Coen Welsh | Nov 14, 2017 | 0
Broadcasting Code deters investment
Responding to the draft Broadcast Code of Conduct, MultiChoice Namibia this week stated that it views the proposed code as deterring investment.
Earlier this week the Communications Regulatory Authority of Namibia (CRAN) introduced the draft Broadcast Code of Conduct for broadcasting licensees at a public forum where MultiChoice Namibia participated, submitting its comments in the form of a presentation.
According to the MultiChoice Namibia’s legal representative, Wendy Rosenberg, in their current format the regulations are not conducive to investment in the digital multi-channel broadcasting industry.
Current legislation for multiple mobile and online platforms emerging in the digital multi-channel broadcasting space will not be able to seek investment due to the draft Code of Conduct for Broadcasting Licensees, she argued.
Broadcasters are currently competing for audiences and advertising. Should the unregulated platforms receive a favourable Code of Conduct based on their nature, mandate and source of funding, it will cramp the strategic potential for growth of the existing three broadcasters, NBC, MultiChoice and One Africa. In essence, the draft Code of Conduct will give new entrants an unfair advantage while it will restrict the operations of the existing broadcasters.
While not against new players, MultiChoice’s point of view is that competition must be fair and not give digital broadcasters who make their services available through internet channels, the advantage of offering content without the accompanying investment in infrastructure and technology.

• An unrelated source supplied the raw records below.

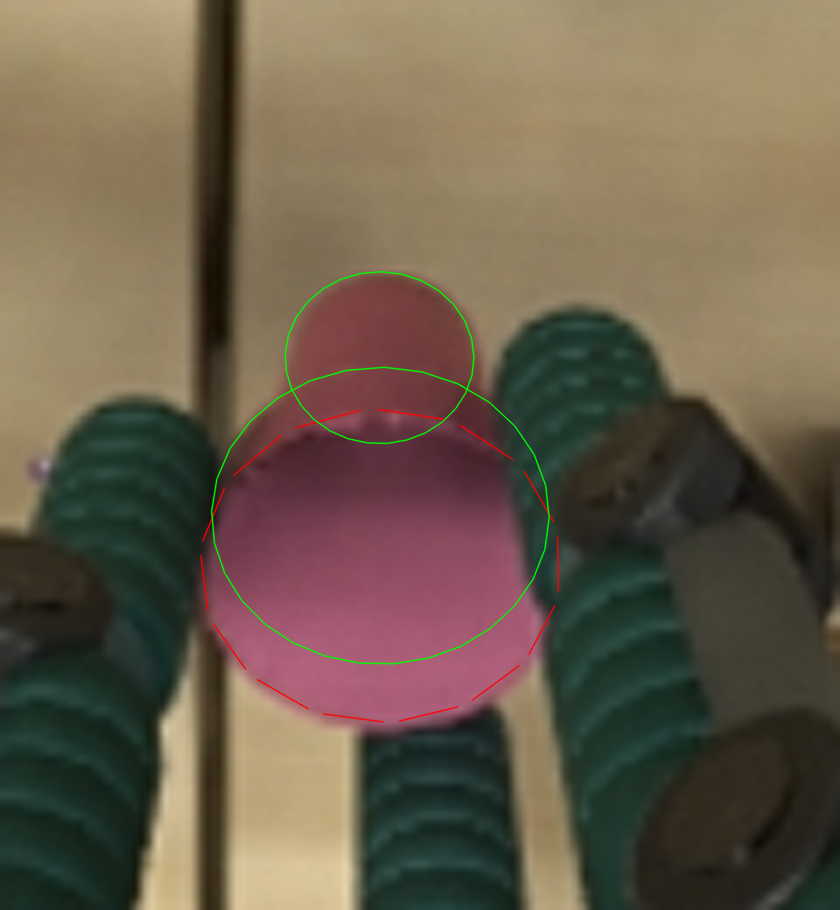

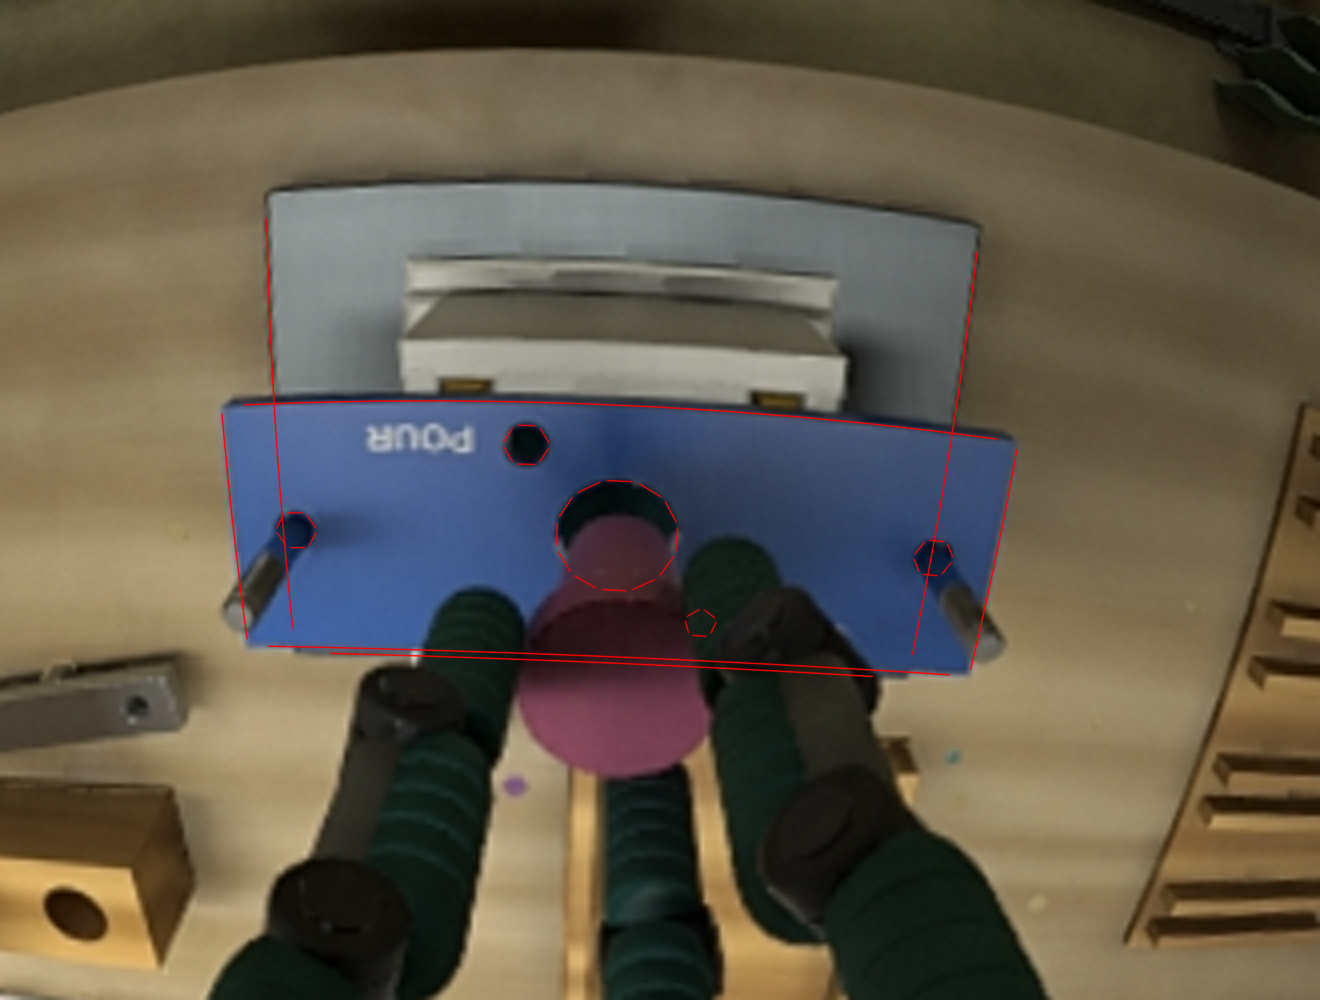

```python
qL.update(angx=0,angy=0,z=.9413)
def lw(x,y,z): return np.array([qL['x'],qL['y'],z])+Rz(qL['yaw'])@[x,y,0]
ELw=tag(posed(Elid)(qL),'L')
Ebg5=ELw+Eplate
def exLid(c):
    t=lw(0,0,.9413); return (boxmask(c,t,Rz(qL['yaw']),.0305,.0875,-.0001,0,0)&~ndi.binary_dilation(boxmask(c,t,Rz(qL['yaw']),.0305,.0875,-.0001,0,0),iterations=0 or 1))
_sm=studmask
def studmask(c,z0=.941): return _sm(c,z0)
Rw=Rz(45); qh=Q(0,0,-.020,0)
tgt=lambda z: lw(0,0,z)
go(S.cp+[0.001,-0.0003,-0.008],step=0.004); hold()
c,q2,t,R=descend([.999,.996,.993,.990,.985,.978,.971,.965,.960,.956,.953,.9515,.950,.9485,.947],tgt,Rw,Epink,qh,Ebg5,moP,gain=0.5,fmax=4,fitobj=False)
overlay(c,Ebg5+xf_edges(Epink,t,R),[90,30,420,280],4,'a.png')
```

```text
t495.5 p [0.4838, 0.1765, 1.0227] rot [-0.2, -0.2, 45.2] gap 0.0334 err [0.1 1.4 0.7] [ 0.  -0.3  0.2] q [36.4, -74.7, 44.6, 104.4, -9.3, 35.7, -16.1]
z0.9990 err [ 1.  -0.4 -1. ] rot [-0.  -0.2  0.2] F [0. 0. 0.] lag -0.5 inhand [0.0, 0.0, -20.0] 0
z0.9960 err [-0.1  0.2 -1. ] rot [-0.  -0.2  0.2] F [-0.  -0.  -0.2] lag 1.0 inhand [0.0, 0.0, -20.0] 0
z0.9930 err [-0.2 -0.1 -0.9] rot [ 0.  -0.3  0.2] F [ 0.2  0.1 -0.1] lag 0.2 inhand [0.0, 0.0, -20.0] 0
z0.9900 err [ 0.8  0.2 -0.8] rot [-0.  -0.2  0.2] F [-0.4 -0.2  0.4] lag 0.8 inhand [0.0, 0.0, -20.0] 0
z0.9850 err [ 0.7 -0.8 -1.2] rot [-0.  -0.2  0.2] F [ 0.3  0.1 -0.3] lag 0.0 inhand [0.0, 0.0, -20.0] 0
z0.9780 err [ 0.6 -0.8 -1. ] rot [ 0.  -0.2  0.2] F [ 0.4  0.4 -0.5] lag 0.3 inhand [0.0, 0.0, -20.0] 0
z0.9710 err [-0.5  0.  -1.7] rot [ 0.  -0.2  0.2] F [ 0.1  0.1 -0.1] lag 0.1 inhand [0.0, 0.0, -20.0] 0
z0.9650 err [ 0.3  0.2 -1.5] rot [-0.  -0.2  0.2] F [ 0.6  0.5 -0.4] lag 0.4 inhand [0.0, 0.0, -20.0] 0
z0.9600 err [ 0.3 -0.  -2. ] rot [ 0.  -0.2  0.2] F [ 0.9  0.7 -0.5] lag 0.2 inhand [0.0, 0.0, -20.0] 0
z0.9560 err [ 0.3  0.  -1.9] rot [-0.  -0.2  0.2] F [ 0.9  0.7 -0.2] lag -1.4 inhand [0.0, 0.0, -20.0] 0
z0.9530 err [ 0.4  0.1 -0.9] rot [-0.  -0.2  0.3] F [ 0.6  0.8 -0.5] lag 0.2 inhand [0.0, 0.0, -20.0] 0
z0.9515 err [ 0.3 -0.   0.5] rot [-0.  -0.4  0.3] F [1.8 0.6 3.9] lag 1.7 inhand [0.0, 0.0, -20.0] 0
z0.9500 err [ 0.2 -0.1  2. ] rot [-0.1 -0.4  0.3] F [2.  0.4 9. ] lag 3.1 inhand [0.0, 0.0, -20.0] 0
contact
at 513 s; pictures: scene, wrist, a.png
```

“Content is subscriber-driven, not regulation-driven as subscribers choose to subscribe to pay TV services.” Rosenberg said.
MultiChoice Namibia said in their presentation that Investment in the Digital multi—channel environment and changes in the subscription broadcasting environment lead to MultiChoice’s business model being unworkable for multi-channel pay TV which also has specific implications for the final Broadcasting Code.
Taking from the Independent Communications Authority of South Africa (ICASA), an independent regulatory body of the South African government. Rosenberg notes how their regulations show support for a more relaxed regulatory approach to subscription broadcasting services.
CEO of CRAN, Festus Mbandeka said at the event that after careful consideration, CRAN decided on the draft code. “We found the current self-regulation efforts not being sufficient in the scope and applicability to satisfy the objects of section 89 of the Communications Act.”
Mbandeka added that the broadcasting code applies to all media houses that will produce and air audio and or visual media for broadcast to the general Namibian public.
The changes in the broadcasting code are necessitated by the the traditional broadcasters moving over to multiple, mobile and online platforms that emerged for the creation and distribution of content that is increasingly being viewed online. Viewers select and view content of their choice at the time of their choice.
With 113 audiovisual channels and 77 audio channels available in Namibia with specialist language bouquets that cater for different ages, genders, races, income groups and lifestyles, the need for local content as set out in CRAN’s draft code makes it not commercially viable as it is too costly to localise content for one market , especially a small market such as Namibia, according to Mbandeka.
“Channels need to appeal to a broad subscriber base in order to recoup costs” Rosenberg said, adding that the draft broadcasting code is generally appropriate for a single channel broadcaster who creates content which MutliChoice does not.